S’ajoute à cela, une lourdeur administrative qui ne fait que s’aggraver sur les dernières années et le non-respect de la protection de la propriété intellectuelle et des brevets.
Des solutions existent pour un retour à la normale de l’approvisionnement des médicaments
Le SEPHIRE a toutefois, estimé que des solutions existent pour favoriser le retour à la normale de l’approvisionnement des médicaments, à savoir alléger le poids de la crise sur les entreprises du secteur, maintenir et attirer les investisseurs étrangers importants pour le développement de l’industrie pharmaceutique locale, la formation des experts nationaux, les transferts de technologies et la création d’emplois à forte valeur ajoutée.

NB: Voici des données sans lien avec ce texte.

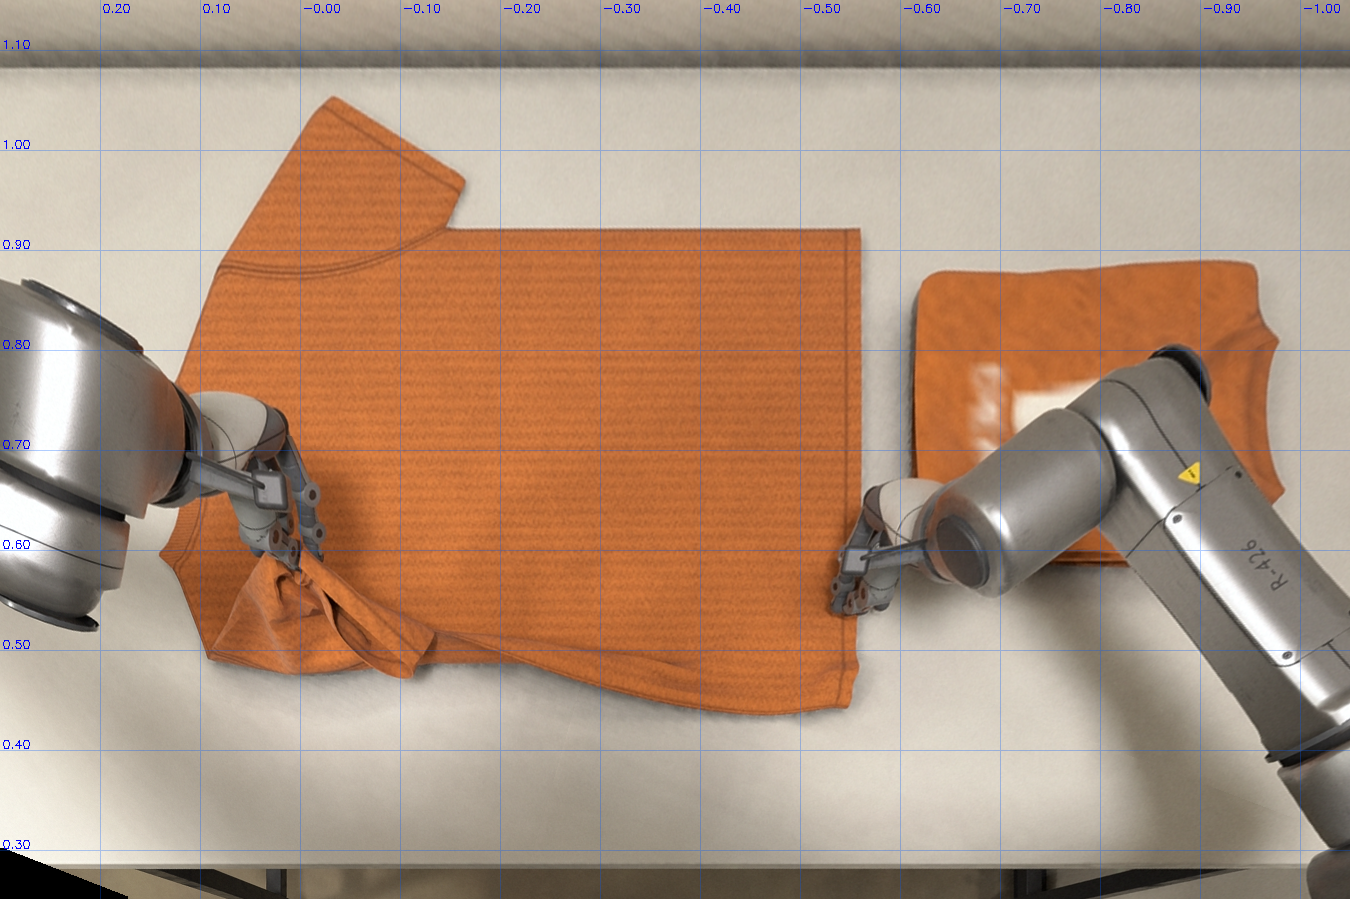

Il a préconisé de mobiliser des fonds pour réduire la dette de la PCT envers ses fournisseurs avant la fin de l’année 2022 et donner une feuille de route pour absorber toutes les dettes d’ici fin 2023 ; de réduire les délais de l’octroi de l’AMM en réactivant les comités techniques et les commissions spécialisées ; d’implémenter le comité unique de prix ; de séparer l’AMM du prix et le rattacher plutôt au remboursement en attendant la mise en place effective de l’Agence du Médicament.
Il a aussi, proposé de finaliser les projets de digitalisation et la révision en cours des textes de loi dont certains datent des années 70 pour accélérer l’entrée sur le marché des innovations et protéger les brevets et la propriété intellectuelle.
A court et moyen termes, le syndicat a considèré qu’il est indispensable de repenser le financement du système de santé pour ne pas reproduire les mêmes dysfonctionnements.
De telles décisions doivent, toujours selon le SEPHIRE, impliquer un Conseil Ministériel restreint regroupant les ministères concernés tels que la Santé, les Affaires Sociales, le Commerce, l’Industrie et les Finances…
Le SEPHIRE, fondé en 2011 est un syndicat professionnel rassemblant 20 laboratoires pharmaceutiques de recherche et de développement, de droit tunisien, représentant plus de 2000 emplois directs et indirects, œuvrant pour l’accès aux médicaments innovants, et portant la voix du secteur auprès des autorités et du grand public.